In India, Disposable Syringes are all classified as Class B medical devices according to the Medical Devices Rules 2017 (MDR). A Medical Device Manufacturing License is required from the State Licensing Authority (SLA) in the state in which your factory is located, on Form MD-5. For market sale and government procurement, BIS product certification in accordance to IS:10178 or IS:10654 also is necessary.
No, BIS is not a compulsory certification for the manufacture of syringes.
Yes. BIS has announced that the auto-disables syringes used in the government immunisation programme must be certified as per IS 10654. IS:10178 is relevant to an ordinary hypodermic syringe. Your products will not be able to be sold via government procurement or exported to certain markets, such as UNICEF procurement programmes, if they are not BIS certified.
What ingredients are needed to produce syringes and where do they come from?
Key raw materials are medical-grade polypropylene (PP) for barrel, plunger, and hub; SS304 stainless steel tubing for the needle cannula; synthetic rubber for the piston; and silicone oil for lubrication. Most materials are available from domestic suppliers such as Reliance Industries, IOCL and Specialty polymer distributors etc.
Is it possible to import syringes from India and what are required?
India is the world largest export of AD syringe to 120+ countries. WHO-GMP prequalification is a mandatory requirement for UNICEF and WHO funded export programme. CE marking is required for products to be exported to the EU. The export registration and buyer connection support is provided by the registered Indian medical device manufacturers to the FIEO, APEDA and PHARMEXCIL.
NPCS helps you begin the manufacture of syringes.
NPCS develops a detailed Project Report that includes Plant Layout, List of Machinery with their suppliers, Guide for sourcing of raw material, CDSCO and BIS plant licensing process, Profit and Loss statements, Bank loan ready financial model, Break even analysis etc. The DPR also includes information on eligibility for government schemes, guidance on implementing ISO 13485 and an export market entry roadmap. For details of Project Reports visit niir.org.
Conclusion
The disposable syringe and needle manufacturing industry is one of the most promising avenues for entry into India’s medical device industry. The upswing in medical devices in India is clearly evidenced by the government’s commitment to procuring these devices under NHM and PMJAY, combined with the expected growth of the medical devices market at 12-15 percent per year, and the business case is even stronger for entrepreneurs who invest in getting their products into compliance with Invest India and ensure CDSCO and BIS clearance.

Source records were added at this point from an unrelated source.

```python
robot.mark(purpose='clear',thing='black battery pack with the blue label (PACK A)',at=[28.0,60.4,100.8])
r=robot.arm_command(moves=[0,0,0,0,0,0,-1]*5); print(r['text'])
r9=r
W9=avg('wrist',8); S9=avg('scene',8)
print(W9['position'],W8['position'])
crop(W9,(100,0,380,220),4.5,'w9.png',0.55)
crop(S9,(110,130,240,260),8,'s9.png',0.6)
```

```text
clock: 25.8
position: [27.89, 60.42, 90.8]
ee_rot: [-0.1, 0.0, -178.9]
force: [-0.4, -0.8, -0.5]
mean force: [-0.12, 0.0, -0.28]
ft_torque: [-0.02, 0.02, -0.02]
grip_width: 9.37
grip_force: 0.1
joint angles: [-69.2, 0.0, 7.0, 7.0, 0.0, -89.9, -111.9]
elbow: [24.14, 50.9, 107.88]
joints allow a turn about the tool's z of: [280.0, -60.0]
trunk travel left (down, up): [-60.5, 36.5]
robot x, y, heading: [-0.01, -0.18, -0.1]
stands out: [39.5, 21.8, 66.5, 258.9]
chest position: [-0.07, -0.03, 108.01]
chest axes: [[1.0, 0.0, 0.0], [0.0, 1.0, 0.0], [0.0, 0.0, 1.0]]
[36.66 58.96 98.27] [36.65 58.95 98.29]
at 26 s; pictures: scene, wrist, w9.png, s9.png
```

It is beneficial for entrepreneurs to avail both institutional revenue and export revenue as they can get CDSCO license and BIS certification along with GeM registration. With a well-prepared Detailed Project Report prepared by NPCS, based on the regulatory framework of Medical Devices Rules 2017 by CDSCO, your bank loan application and investor pitch becomes technically credible and enables you to get the product from business idea to commercial production, with confidence and speed.